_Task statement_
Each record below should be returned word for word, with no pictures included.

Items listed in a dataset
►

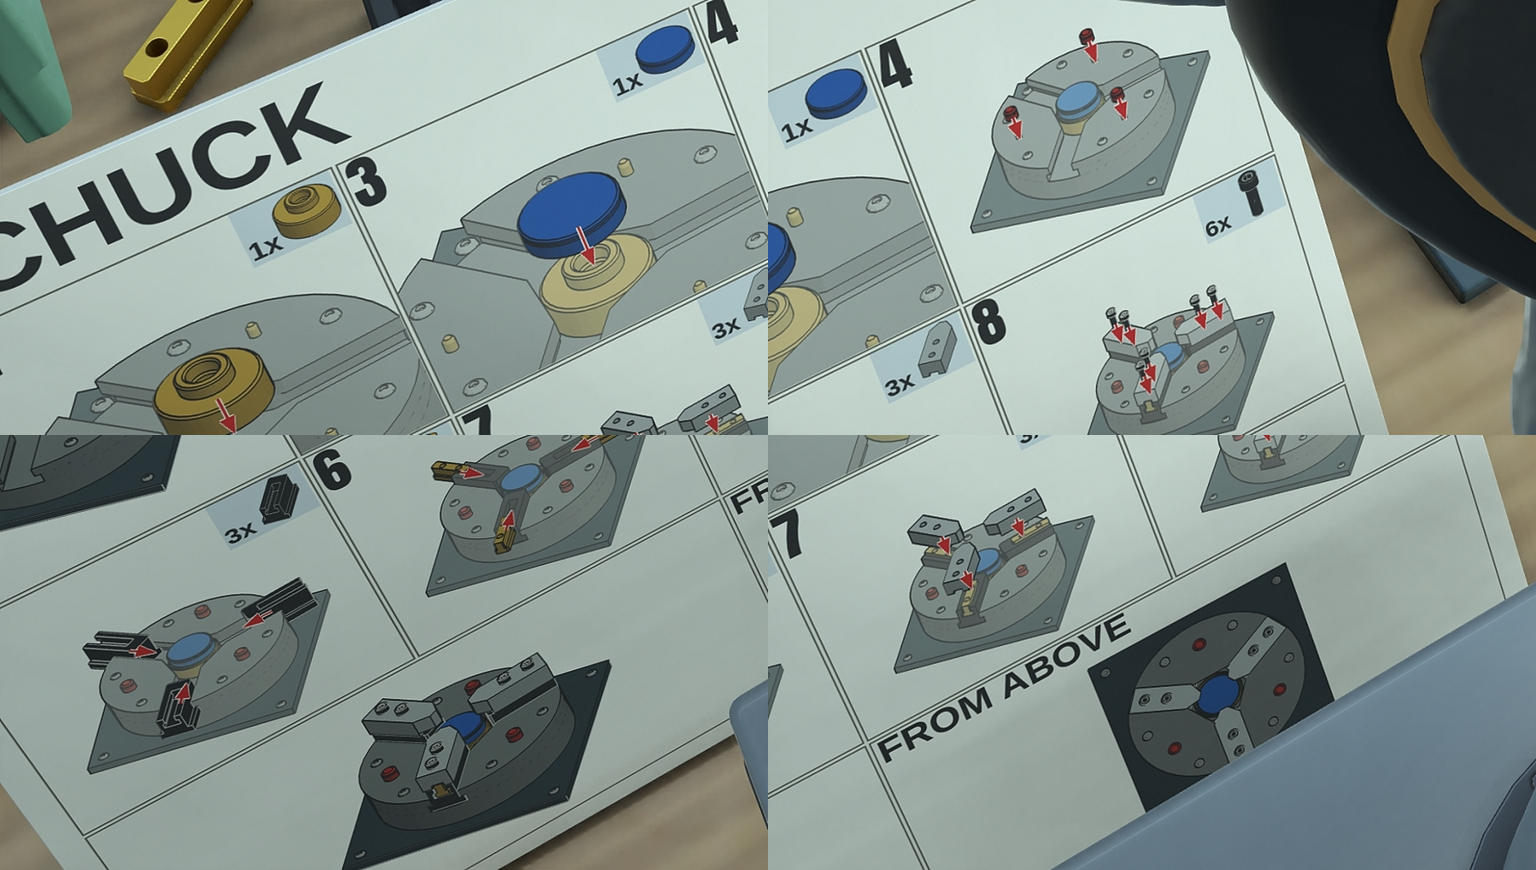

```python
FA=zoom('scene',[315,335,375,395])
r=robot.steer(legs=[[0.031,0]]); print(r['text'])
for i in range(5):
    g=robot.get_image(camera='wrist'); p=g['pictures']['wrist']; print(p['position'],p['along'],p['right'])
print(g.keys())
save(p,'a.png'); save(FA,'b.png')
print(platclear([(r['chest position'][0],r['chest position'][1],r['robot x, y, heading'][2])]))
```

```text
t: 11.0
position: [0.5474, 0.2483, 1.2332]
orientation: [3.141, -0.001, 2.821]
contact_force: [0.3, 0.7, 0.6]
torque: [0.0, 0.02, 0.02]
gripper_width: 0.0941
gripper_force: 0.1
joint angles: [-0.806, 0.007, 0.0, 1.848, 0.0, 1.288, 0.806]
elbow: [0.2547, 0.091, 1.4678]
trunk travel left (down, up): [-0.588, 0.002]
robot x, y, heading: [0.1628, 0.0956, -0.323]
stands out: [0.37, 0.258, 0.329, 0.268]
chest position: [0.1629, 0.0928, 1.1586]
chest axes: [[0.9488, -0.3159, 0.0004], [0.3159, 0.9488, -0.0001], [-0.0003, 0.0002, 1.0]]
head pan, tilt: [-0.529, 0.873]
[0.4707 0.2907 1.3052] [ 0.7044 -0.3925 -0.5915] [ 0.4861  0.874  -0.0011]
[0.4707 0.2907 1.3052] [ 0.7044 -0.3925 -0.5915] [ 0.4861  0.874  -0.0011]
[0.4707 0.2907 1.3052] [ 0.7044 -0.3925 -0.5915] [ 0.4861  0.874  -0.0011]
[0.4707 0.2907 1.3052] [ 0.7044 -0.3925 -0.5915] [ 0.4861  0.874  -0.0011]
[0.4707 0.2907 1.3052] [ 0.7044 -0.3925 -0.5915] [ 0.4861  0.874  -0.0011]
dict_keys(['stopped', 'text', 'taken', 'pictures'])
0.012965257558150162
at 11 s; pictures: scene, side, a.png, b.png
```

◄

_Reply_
```python
FA=zoom('scene',[315,335,375,395])
r=robot.steer(legs=[[0.031,0]]); print(r['text'])
for i in range(5):
    g=robot.get_image(camera='wrist'); p=g['pictures']['wrist']; print(p['position'],p['along'],p['right'])
print(g.keys())
save(p,'a.png'); save(FA,'b.png')
print(platclear([(r['chest position'][0],r['chest position'][1],r['robot x, y, heading'][2])]))
```

```text
t: 11.0
position: [0.5474, 0.2483, 1.2332]
orientation: [3.141, -0.001, 2.821]
contact_force: [0.3, 0.7, 0.6]
torque: [0.0, 0.02, 0.02]
gripper_width: 0.0941
gripper_force: 0.1
joint angles: [-0.806, 0.007, 0.0, 1.848, 0.0, 1.288, 0.806]
elbow: [0.2547, 0.091, 1.4678]
trunk travel left (down, up): [-0.588, 0.002]
robot x, y, heading: [0.1628, 0.0956, -0.323]
stands out: [0.37, 0.258, 0.329, 0.268]
chest position: [0.1629, 0.0928, 1.1586]
chest axes: [[0.9488, -0.3159, 0.0004], [0.3159, 0.9488, -0.0001], [-0.0003, 0.0002, 1.0]]
head pan, tilt: [-0.529, 0.873]
[0.4707 0.2907 1.3052] [ 0.7044 -0.3925 -0.5915] [ 0.4861  0.874  -0.0011]
[0.4707 0.2907 1.3052] [ 0.7044 -0.3925 -0.5915] [ 0.4861  0.874  -0.0011]
[0.4707 0.2907 1.3052] [ 0.7044 -0.3925 -0.5915] [ 0.4861  0.874  -0.0011]
[0.4707 0.2907 1.3052] [ 0.7044 -0.3925 -0.5915] [ 0.4861  0.874  -0.0011]
[0.4707 0.2907 1.3052] [ 0.7044 -0.3925 -0.5915] [ 0.4861  0.874  -0.0011]
dict_keys(['stopped', 'text', 'taken', 'pictures'])
0.012965257558150162
at 11 s; pictures: scene, side, a.png, b.png
```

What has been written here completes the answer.